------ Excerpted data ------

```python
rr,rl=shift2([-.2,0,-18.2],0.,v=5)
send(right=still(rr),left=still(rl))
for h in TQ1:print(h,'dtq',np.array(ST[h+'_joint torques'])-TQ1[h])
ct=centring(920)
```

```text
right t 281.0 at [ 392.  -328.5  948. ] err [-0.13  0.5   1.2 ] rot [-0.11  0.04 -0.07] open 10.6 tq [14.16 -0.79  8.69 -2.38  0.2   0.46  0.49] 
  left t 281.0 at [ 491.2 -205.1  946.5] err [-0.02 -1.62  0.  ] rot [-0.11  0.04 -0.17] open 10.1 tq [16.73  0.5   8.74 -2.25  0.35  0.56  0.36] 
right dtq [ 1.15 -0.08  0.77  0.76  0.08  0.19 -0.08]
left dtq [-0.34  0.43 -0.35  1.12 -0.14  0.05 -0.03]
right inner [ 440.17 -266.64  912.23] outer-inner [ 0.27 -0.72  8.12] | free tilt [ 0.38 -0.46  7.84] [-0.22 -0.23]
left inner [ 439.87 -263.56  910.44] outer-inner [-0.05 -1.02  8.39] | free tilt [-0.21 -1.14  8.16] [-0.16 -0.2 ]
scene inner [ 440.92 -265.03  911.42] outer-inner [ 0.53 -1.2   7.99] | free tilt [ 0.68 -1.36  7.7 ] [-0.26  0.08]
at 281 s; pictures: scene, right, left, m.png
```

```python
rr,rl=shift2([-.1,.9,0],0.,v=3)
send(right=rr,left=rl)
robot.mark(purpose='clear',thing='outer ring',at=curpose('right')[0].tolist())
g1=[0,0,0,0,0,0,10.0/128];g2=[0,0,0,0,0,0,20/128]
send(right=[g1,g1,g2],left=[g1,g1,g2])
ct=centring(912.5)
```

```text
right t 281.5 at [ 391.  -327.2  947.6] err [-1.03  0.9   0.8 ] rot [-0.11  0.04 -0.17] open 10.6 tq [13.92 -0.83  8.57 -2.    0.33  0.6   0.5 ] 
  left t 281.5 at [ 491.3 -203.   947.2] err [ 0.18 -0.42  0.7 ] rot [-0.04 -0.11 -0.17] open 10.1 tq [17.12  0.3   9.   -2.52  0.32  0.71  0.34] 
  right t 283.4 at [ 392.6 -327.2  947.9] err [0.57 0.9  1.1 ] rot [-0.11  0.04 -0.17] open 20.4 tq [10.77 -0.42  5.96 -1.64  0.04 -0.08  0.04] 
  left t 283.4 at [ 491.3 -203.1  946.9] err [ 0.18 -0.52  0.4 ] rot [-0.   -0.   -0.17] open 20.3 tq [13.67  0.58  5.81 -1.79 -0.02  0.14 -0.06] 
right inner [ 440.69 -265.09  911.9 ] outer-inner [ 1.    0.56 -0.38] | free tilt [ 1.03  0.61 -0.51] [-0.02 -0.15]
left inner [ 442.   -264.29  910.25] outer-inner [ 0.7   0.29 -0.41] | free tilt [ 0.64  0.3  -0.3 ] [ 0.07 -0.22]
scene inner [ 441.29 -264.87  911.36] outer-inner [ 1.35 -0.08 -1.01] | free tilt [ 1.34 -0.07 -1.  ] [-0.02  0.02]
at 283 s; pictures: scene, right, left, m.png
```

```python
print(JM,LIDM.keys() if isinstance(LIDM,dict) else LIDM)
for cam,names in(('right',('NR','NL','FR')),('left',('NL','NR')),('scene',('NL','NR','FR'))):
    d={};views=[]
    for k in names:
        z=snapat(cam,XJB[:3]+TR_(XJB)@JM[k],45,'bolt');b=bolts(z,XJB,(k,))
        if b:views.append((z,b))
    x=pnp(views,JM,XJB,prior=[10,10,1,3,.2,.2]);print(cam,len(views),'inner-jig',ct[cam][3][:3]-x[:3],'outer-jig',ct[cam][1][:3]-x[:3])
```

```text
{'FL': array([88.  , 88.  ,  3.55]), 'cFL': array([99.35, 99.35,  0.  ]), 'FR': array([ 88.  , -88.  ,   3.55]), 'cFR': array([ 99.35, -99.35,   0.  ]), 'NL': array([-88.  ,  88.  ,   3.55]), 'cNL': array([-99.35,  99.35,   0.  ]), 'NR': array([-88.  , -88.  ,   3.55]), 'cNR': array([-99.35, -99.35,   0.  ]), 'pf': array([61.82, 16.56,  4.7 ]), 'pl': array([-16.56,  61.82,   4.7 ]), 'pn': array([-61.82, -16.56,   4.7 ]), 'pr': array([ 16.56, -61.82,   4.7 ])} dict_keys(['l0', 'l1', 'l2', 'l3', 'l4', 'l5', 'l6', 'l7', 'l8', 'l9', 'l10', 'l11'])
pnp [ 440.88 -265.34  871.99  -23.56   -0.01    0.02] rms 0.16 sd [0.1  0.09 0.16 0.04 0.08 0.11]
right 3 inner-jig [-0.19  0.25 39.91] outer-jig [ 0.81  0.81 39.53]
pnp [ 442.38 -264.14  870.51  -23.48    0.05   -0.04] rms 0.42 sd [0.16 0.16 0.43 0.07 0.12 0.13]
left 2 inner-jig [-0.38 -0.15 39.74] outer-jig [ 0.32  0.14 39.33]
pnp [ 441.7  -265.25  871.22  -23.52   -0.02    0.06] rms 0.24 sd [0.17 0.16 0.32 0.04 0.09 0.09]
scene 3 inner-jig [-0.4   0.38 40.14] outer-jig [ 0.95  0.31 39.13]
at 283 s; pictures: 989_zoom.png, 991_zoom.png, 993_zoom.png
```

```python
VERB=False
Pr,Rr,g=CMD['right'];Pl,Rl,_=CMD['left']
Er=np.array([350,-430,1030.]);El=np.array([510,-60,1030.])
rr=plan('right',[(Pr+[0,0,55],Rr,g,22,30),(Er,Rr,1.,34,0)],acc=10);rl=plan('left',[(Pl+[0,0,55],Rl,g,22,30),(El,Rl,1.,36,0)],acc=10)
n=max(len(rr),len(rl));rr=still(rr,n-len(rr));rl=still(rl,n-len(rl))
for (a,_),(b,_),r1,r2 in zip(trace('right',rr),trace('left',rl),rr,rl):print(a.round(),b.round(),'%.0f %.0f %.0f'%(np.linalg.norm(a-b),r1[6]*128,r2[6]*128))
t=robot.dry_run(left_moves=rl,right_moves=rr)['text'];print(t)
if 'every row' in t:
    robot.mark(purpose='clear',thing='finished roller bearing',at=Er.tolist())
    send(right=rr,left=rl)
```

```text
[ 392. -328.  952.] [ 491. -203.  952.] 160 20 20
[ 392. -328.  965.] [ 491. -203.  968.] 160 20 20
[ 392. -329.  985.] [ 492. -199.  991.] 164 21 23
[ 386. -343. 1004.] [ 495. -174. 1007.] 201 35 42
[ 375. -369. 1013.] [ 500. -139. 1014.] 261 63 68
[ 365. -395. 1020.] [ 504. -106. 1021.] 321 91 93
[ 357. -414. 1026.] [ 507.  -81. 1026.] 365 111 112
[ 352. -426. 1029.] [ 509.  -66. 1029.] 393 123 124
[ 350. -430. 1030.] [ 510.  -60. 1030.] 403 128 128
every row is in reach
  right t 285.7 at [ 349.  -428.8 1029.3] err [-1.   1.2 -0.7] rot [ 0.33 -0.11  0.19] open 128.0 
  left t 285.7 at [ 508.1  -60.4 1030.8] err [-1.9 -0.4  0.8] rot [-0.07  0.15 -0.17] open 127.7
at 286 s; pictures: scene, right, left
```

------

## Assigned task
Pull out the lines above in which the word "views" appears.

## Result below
    d={};views=[]
        if b:views.append((z,b))
    x=pnp(views,JM,XJB,prior=[10,10,1,3,.2,.2]);print(cam,len(views),'inner-jig',ct[cam][3][:3]-x[:3],'outer-jig',ct[cam][1][:3]-x[:3])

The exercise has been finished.